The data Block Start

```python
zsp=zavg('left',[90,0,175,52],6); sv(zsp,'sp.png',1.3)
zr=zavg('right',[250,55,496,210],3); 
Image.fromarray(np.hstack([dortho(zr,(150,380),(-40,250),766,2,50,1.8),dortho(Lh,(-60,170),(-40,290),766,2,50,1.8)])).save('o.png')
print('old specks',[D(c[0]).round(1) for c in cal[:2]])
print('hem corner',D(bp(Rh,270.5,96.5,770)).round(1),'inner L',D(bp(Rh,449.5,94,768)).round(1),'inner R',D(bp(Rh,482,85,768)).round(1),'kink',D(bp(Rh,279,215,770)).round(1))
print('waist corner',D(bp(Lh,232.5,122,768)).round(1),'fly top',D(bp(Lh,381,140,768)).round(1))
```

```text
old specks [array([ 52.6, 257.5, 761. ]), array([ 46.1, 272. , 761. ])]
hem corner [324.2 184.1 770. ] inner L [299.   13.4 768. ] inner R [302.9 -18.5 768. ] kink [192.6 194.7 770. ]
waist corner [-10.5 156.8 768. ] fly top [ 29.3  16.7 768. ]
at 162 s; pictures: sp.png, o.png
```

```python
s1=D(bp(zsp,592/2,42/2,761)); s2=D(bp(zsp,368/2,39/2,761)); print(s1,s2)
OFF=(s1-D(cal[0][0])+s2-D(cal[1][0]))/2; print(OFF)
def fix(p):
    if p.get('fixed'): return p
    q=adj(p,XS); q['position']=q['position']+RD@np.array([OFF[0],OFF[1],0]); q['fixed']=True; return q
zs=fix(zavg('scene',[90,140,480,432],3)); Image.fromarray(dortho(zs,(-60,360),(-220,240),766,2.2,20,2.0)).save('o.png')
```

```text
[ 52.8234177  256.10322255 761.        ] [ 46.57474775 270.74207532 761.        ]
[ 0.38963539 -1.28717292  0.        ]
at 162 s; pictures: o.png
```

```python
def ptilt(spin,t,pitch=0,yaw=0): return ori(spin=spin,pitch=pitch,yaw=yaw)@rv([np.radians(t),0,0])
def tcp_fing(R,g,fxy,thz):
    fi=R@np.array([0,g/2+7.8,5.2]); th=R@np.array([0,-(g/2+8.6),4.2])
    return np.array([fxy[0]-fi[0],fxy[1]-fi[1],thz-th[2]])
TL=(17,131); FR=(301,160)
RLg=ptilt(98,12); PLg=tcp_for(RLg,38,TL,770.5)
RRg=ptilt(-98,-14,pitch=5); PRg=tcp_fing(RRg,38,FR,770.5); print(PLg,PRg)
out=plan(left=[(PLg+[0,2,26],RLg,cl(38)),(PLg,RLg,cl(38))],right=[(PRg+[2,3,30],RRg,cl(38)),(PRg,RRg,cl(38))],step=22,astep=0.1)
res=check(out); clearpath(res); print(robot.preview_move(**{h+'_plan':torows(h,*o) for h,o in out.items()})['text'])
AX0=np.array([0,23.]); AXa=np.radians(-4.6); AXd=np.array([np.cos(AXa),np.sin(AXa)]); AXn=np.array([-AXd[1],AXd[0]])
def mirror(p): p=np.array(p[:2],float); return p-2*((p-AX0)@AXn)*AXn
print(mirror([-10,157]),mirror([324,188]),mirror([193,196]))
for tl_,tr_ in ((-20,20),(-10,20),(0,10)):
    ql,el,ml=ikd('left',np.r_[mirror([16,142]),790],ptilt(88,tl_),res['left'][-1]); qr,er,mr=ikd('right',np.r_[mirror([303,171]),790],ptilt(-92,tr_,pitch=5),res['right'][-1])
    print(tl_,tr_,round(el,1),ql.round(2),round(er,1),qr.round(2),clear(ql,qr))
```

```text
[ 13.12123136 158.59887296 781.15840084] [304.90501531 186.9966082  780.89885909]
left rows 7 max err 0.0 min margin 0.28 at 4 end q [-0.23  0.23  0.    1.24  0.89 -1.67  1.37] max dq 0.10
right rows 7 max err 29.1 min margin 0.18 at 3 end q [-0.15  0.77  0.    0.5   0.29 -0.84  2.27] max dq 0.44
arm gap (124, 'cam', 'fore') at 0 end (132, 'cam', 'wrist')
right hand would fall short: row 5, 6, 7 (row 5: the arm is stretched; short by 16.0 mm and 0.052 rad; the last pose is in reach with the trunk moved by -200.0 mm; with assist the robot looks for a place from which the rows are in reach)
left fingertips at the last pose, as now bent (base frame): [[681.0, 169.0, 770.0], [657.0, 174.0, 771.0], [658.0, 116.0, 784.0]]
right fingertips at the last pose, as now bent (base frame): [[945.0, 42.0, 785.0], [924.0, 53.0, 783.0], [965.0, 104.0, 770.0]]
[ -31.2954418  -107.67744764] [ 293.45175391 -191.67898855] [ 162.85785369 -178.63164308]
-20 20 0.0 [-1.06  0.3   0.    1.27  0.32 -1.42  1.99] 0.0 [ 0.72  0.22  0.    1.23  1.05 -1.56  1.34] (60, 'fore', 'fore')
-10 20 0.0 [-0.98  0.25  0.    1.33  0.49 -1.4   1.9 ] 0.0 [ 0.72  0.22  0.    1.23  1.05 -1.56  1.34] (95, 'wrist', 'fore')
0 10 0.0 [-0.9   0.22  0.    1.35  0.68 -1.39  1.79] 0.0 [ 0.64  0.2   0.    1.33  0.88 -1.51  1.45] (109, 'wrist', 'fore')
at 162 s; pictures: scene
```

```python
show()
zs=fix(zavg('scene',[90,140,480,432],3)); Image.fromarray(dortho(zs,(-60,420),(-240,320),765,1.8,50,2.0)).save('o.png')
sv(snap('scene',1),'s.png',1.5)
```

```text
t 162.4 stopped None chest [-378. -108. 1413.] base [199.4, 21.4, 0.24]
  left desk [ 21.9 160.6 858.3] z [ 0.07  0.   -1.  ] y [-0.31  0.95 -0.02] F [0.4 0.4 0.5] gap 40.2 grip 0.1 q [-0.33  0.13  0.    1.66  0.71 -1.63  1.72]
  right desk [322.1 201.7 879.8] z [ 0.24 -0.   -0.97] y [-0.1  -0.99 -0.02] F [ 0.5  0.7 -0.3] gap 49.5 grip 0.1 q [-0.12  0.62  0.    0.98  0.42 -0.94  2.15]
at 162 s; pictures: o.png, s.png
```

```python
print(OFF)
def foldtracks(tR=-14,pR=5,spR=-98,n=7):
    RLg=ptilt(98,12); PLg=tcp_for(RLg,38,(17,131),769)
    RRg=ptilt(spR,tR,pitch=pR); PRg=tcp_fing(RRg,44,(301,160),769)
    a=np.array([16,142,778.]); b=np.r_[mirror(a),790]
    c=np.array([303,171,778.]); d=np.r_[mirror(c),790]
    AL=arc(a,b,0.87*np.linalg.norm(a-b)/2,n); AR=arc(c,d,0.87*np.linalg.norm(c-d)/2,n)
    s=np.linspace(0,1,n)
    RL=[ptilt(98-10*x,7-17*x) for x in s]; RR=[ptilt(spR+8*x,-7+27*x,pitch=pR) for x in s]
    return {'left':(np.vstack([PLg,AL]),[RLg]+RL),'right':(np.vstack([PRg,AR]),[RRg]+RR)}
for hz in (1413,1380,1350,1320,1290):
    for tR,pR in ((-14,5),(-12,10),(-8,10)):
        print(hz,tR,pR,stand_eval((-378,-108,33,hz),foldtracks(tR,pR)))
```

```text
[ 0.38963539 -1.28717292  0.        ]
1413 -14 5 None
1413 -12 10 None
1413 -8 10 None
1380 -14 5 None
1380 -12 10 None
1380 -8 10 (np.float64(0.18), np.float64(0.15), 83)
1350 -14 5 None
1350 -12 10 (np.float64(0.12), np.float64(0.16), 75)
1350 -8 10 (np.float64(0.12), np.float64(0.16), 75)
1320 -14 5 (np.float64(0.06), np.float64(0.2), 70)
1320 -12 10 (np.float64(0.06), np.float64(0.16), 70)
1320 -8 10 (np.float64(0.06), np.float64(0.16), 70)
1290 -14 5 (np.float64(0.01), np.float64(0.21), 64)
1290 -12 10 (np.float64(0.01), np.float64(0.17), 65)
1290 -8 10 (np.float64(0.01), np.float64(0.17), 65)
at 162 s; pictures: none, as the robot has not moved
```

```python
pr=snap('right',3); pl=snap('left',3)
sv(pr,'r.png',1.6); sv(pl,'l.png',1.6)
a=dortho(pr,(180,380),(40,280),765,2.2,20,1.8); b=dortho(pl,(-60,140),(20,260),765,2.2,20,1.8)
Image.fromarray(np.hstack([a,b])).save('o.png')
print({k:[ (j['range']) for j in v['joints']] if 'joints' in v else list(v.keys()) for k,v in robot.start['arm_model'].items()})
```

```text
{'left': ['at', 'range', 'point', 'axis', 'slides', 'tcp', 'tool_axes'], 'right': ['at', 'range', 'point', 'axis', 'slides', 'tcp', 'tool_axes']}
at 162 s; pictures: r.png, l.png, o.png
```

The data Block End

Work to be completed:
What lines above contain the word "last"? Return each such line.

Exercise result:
right hand would fall short: row 5, 6, 7 (row 5: the arm is stretched; short by 16.0 mm and 0.052 rad; the last pose is in reach with the trunk moved by -200.0 mm; with assist the robot looks for a place from which the rows are in reach)
left fingertips at the last pose, as now bent (base frame): [[681.0, 169.0, 770.0], [657.0, 174.0, 771.0], [658.0, 116.0, 784.0]]
right fingertips at the last pose, as now bent (base frame): [[945.0, 42.0, 785.0], [924.0, 53.0, 783.0], [965.0, 104.0, 770.0]]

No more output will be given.